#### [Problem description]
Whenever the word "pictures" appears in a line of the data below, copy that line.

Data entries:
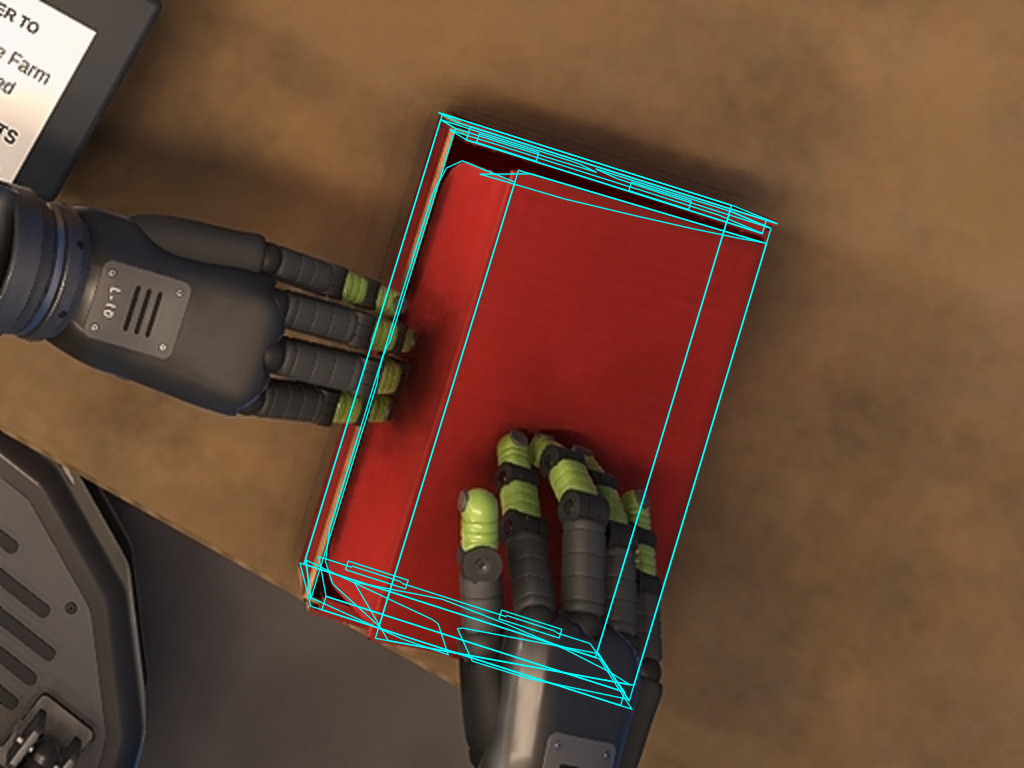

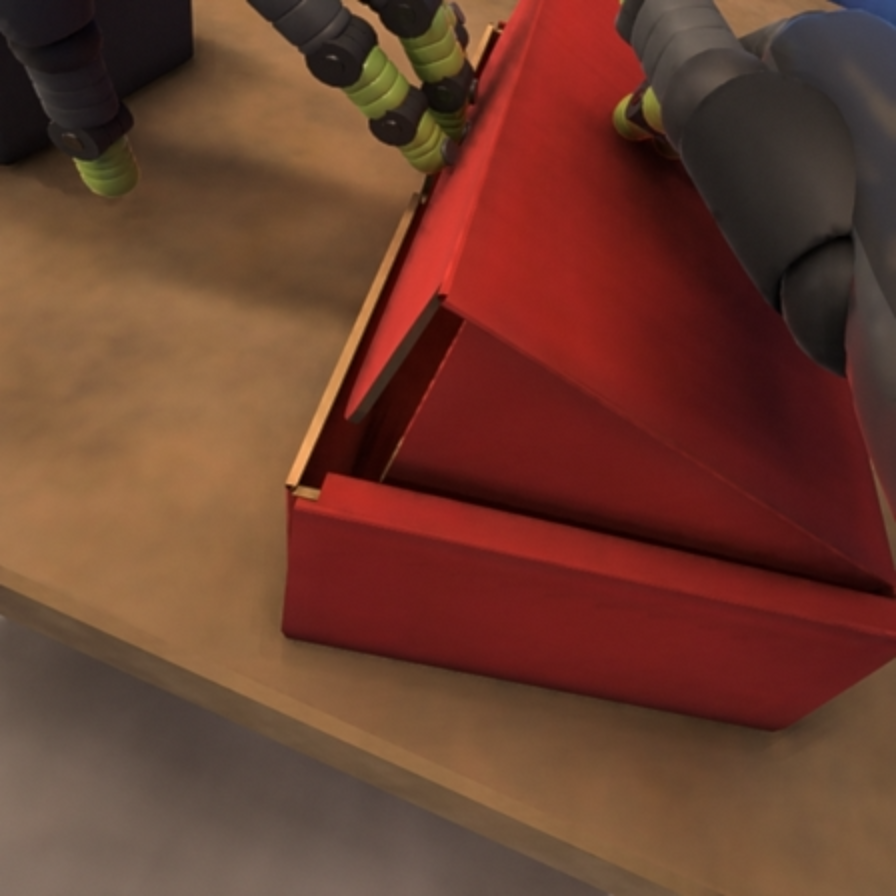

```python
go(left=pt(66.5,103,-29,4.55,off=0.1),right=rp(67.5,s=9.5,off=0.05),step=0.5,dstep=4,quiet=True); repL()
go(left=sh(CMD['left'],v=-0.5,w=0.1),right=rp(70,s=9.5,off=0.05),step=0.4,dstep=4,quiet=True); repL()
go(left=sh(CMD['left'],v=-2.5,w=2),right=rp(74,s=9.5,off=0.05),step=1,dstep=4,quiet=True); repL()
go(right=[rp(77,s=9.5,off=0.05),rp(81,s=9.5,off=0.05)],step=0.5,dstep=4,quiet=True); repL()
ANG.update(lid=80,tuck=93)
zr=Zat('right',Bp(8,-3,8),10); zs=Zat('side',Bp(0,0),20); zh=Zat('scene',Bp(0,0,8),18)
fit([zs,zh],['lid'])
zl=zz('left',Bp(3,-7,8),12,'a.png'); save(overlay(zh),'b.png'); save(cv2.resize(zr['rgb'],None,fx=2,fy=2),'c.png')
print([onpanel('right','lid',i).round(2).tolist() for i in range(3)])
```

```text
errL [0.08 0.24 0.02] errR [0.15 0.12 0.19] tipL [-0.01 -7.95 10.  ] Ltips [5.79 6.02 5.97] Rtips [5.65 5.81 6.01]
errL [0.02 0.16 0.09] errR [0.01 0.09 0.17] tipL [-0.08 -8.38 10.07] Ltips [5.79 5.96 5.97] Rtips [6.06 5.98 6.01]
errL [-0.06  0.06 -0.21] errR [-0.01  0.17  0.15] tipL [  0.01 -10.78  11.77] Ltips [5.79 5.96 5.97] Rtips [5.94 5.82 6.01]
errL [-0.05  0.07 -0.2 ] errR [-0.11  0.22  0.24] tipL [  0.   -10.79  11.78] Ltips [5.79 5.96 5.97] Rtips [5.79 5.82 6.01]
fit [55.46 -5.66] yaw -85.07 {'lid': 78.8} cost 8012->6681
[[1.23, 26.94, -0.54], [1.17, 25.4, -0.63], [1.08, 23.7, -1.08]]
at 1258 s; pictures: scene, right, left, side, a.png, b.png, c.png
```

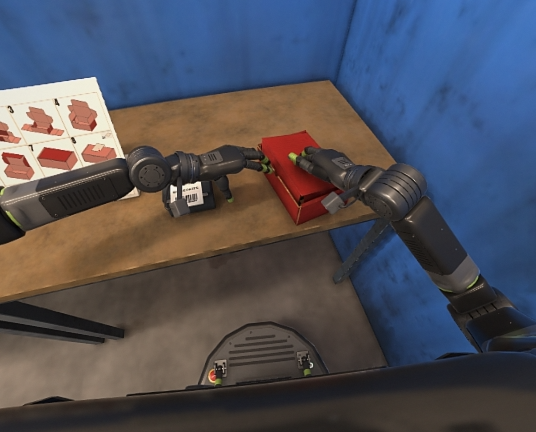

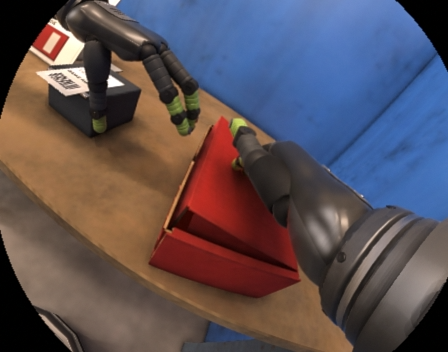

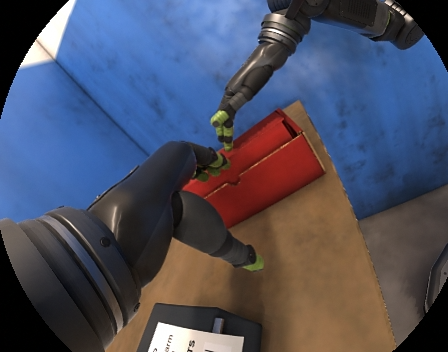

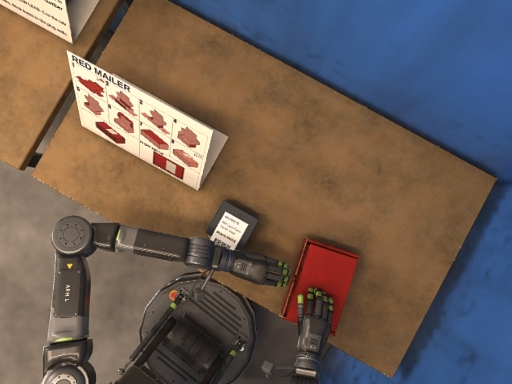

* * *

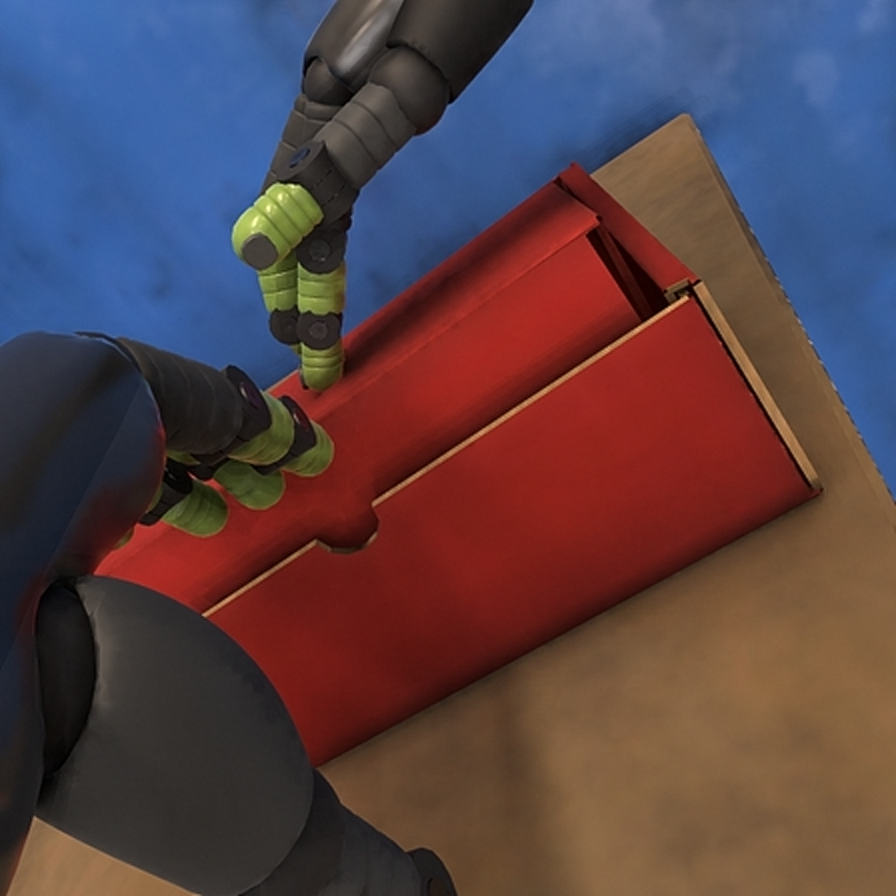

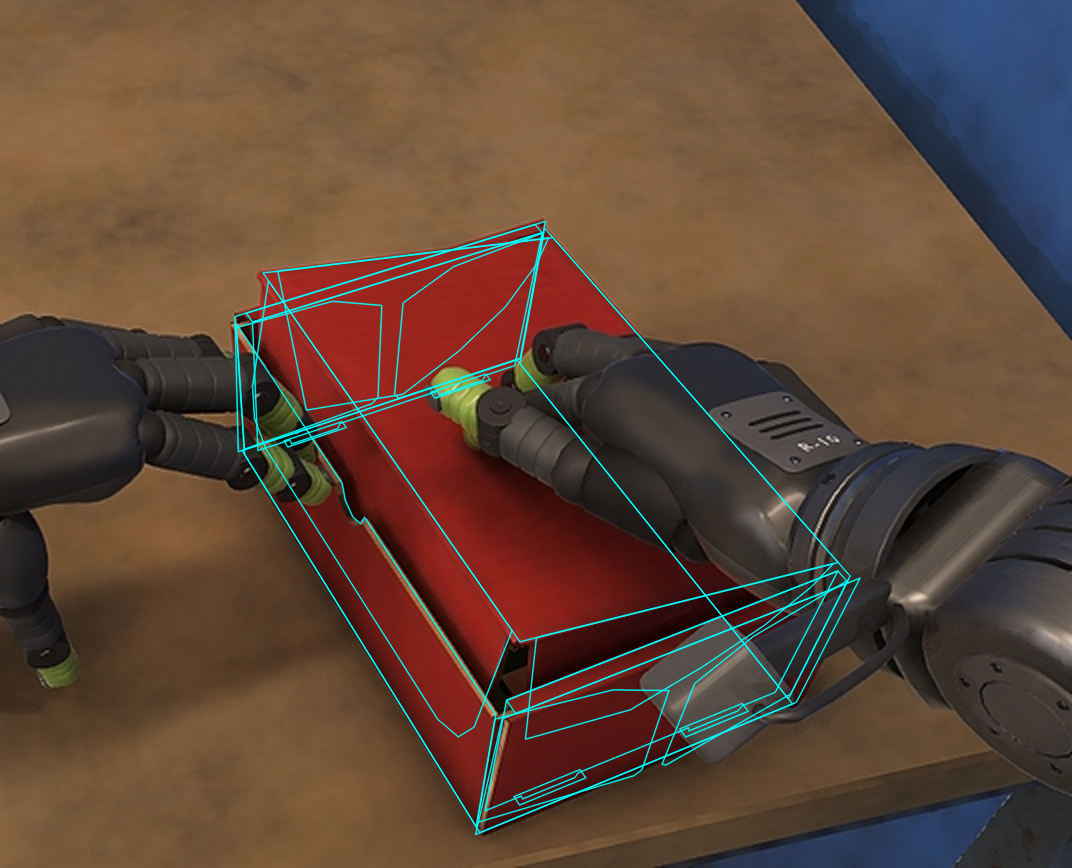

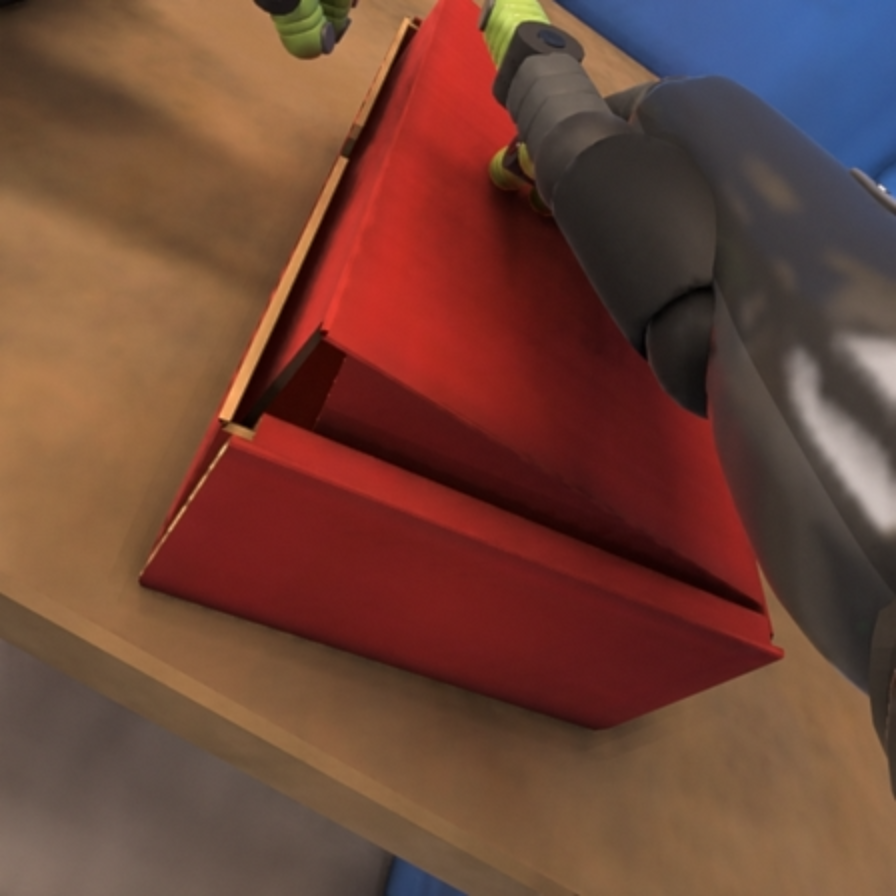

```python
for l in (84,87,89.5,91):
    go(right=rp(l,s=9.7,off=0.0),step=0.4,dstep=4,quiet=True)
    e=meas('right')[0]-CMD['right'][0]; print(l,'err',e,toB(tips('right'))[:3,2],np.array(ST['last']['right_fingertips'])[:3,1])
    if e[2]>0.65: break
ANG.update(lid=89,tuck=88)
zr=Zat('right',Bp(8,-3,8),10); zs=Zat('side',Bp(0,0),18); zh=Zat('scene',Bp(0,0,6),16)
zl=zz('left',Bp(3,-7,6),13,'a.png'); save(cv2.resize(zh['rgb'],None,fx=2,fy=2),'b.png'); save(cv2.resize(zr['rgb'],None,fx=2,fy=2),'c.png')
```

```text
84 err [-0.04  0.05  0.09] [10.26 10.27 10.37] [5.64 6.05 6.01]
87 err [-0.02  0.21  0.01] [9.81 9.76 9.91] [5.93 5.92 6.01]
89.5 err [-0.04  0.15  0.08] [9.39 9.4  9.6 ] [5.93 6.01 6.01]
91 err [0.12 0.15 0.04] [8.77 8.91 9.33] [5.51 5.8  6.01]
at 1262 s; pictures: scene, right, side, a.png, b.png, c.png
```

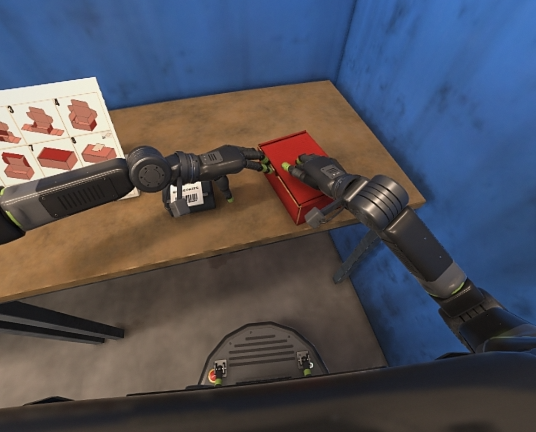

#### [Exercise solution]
at 1258 s; pictures: scene, right, left, side, a.png, b.png, c.png
at 1262 s; pictures: scene, right, side, a.png, b.png, c.png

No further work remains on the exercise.